The Network Connection Risk?

June 14th, 2010 by · Leave a Comment

A Forbes article today describes the risk of having a network connection in todays world:  “While it allows you to communicate around the globe with the click of a mouse, it also provides a data path for anyone to connect back to you–and not always for good reasons.”  Really?  You’d think we wouldn’t need such a warning after decades of various threats from computer virus pandemics, bot-nets, spam, phishing, cyber-stalking, thefts of credit card data, etc.

Having a connection has always been both an opportunity and a risk, and always will be.  If a newly built road connects an isolated village, the residents may see a sharp uptick in trade and other potential but they may also not like some of the visitors that trickle in to, say, rob the bank or sell snake oil door to door.  Yet they don’t barricade the road, or at least rarely so.  For all the hysteria we get in the media, people have simply found the benefits to outweigh the risks.  If they didn’t, Facebook wouldn’t even have made it off the drawing board.

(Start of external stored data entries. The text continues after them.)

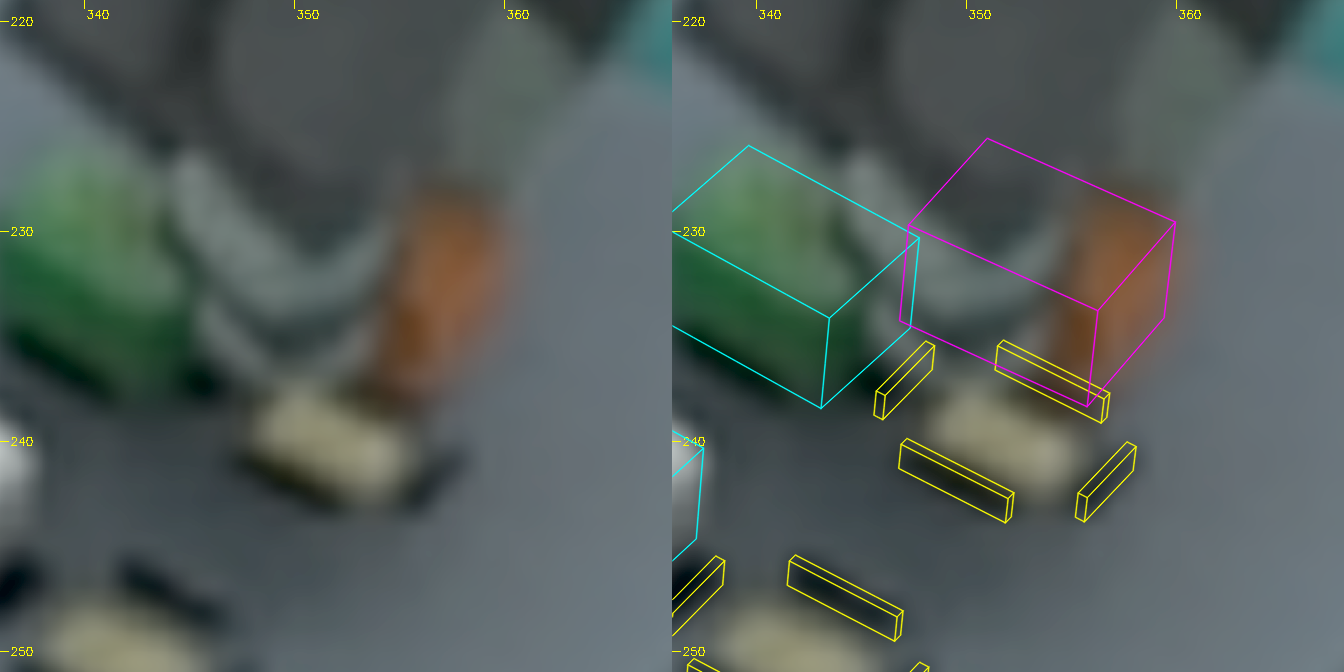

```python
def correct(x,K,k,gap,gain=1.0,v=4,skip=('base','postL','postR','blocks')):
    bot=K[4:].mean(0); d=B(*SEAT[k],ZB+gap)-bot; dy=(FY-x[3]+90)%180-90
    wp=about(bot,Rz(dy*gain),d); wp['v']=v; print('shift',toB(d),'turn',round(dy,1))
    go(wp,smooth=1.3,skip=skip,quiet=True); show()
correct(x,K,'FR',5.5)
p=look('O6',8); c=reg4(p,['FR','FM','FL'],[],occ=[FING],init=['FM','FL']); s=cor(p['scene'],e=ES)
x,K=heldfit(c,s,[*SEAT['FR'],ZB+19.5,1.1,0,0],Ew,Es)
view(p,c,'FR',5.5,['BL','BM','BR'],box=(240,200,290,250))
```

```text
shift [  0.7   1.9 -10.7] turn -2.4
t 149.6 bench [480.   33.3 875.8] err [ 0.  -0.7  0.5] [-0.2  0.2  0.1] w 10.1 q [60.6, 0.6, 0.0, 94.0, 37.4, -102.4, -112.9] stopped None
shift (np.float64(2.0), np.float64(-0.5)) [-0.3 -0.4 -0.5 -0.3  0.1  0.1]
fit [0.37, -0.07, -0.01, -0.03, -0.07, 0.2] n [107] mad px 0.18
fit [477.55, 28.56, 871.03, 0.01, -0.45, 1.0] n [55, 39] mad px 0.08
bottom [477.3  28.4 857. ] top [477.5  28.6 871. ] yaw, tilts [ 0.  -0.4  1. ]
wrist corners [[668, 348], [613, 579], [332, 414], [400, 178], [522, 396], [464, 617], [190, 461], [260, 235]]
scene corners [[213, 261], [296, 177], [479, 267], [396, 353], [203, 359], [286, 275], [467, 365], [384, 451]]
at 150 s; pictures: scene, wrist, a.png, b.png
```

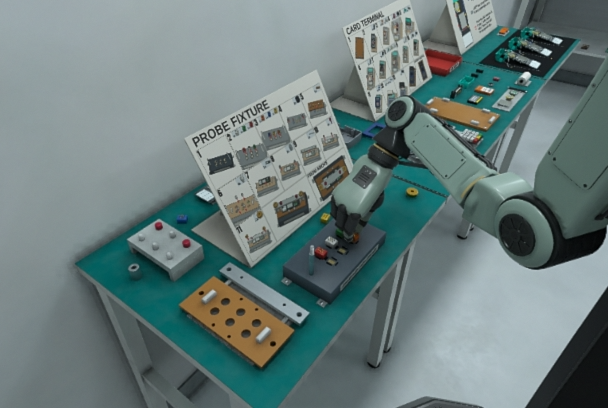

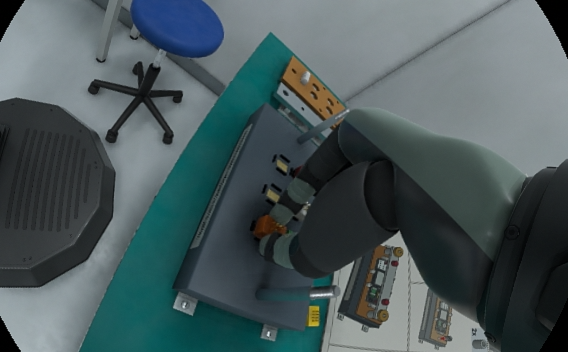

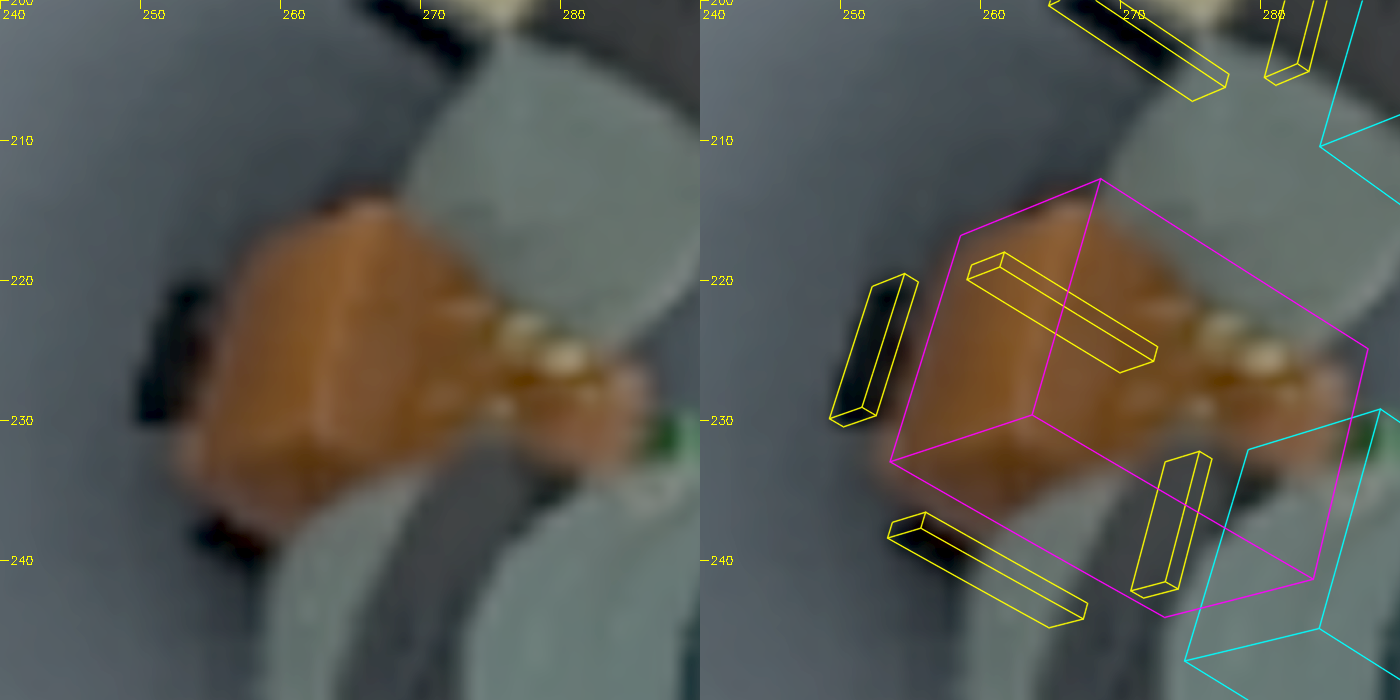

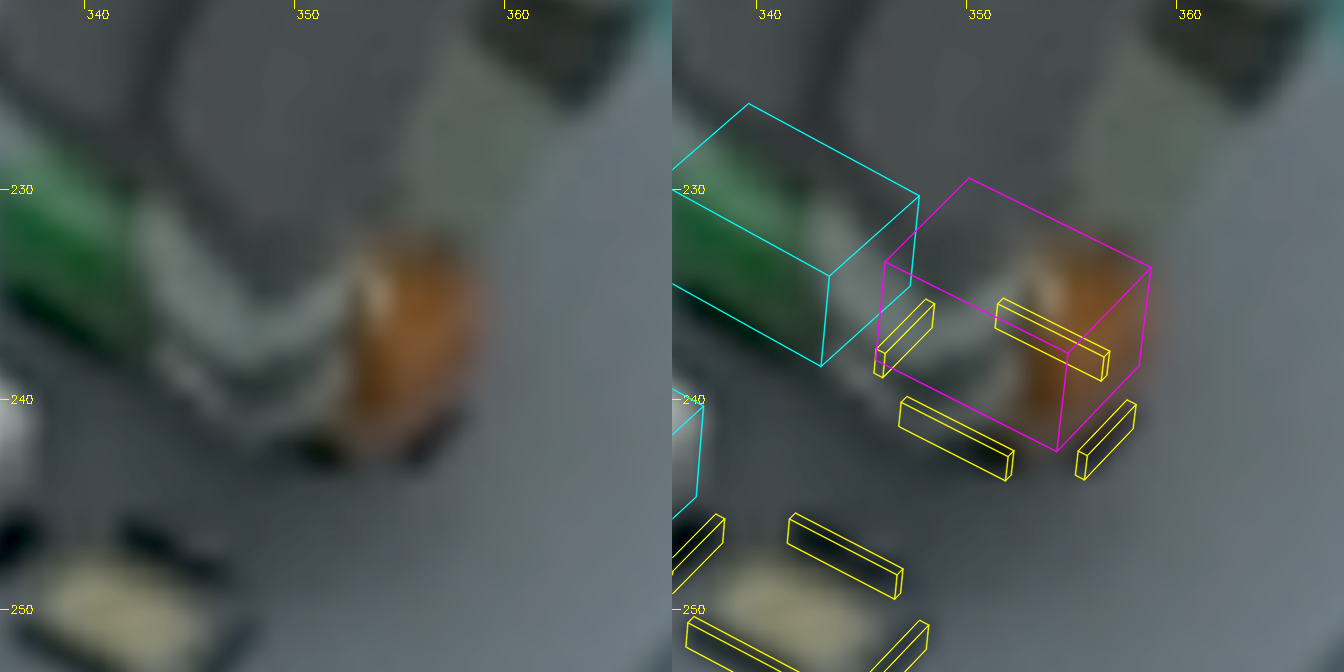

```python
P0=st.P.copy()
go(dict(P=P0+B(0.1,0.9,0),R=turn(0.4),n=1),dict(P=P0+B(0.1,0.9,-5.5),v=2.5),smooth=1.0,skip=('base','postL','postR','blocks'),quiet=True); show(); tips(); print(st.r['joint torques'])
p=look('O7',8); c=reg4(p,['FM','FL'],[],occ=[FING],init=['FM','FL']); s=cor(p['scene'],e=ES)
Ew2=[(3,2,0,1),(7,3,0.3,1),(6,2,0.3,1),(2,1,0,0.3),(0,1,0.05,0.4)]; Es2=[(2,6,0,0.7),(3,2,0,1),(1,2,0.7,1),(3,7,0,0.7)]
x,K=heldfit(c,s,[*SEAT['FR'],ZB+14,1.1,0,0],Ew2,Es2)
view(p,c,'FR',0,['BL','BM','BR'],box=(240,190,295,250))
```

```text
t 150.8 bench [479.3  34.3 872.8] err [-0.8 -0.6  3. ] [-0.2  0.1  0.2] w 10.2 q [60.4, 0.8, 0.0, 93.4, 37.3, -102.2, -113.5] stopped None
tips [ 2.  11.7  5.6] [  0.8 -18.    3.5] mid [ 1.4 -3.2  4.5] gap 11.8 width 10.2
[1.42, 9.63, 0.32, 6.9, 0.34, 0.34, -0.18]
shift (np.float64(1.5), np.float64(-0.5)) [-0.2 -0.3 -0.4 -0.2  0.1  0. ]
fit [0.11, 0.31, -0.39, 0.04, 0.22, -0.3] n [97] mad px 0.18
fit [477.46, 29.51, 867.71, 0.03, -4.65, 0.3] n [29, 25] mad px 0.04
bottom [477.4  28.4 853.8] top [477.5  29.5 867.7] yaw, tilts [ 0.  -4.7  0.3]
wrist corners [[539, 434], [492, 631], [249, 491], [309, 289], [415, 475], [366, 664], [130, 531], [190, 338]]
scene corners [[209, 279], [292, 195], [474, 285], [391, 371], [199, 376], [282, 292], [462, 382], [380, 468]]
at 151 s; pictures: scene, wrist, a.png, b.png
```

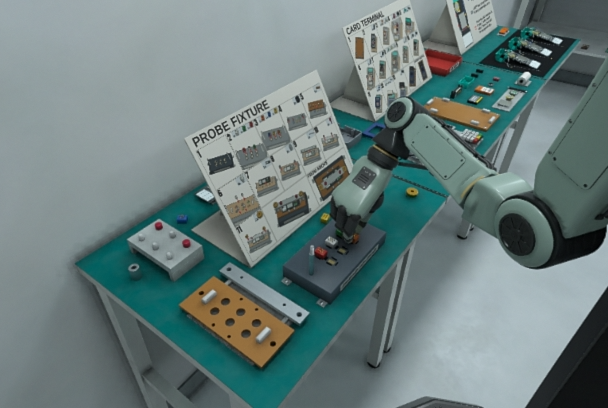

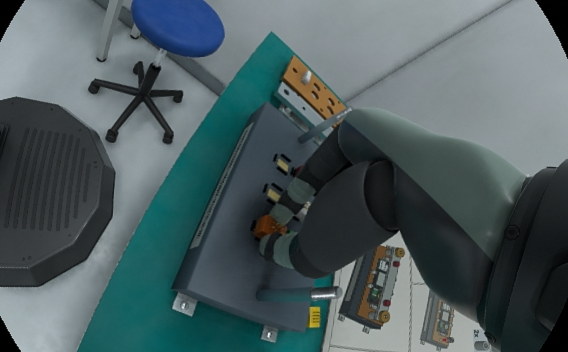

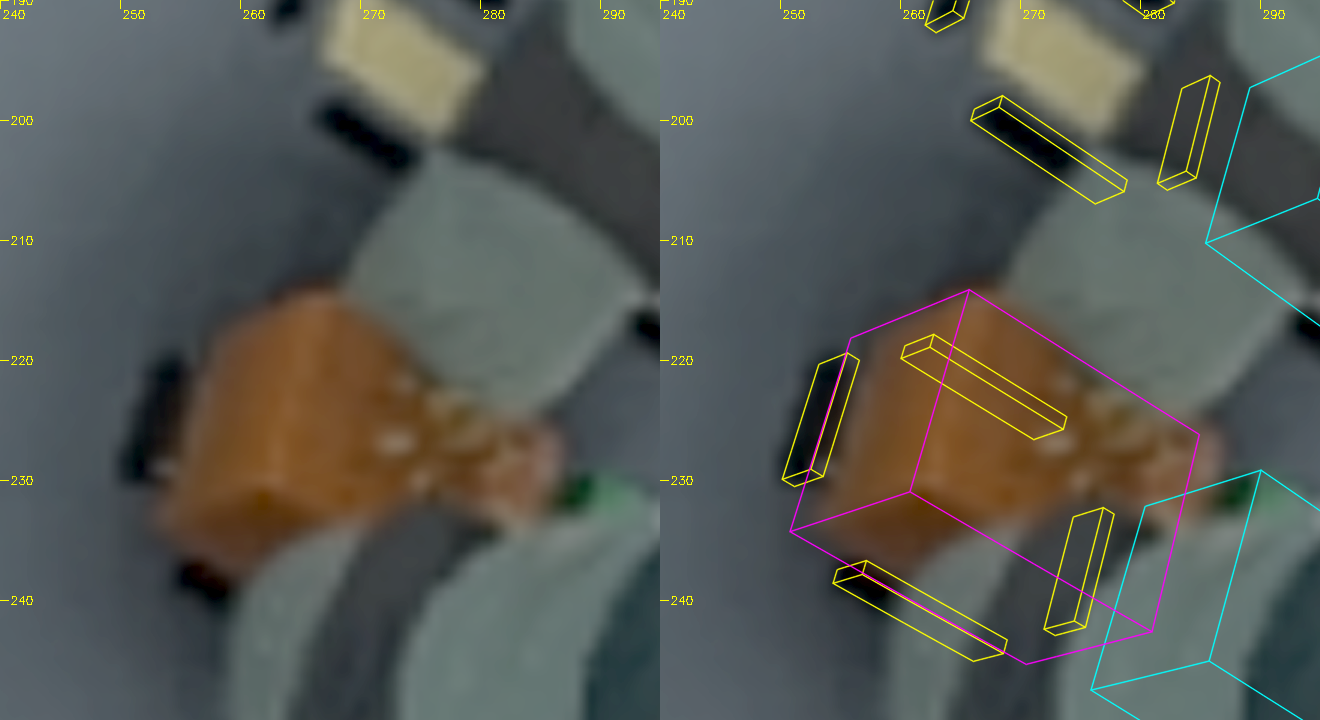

What I find the most fascinating is that dual, mutually incompatible beliefs seem to be forming.  First, privacy is supposedly under assault – all our activities are tracked, and we must be protected from having that information used against us by the likes of Google, Facebook, or whoever the current bogeyman is.  But secondly, being too interconnected means that are vulnerable to apparently untraceable, uncatchable super-geek-criminal groups who are themselves immune to the assault on privacy.  That can’t stand forever.  At some point, the manipulators of an increasingly interconnected network may find it just as difficult to hide as the rest of us do.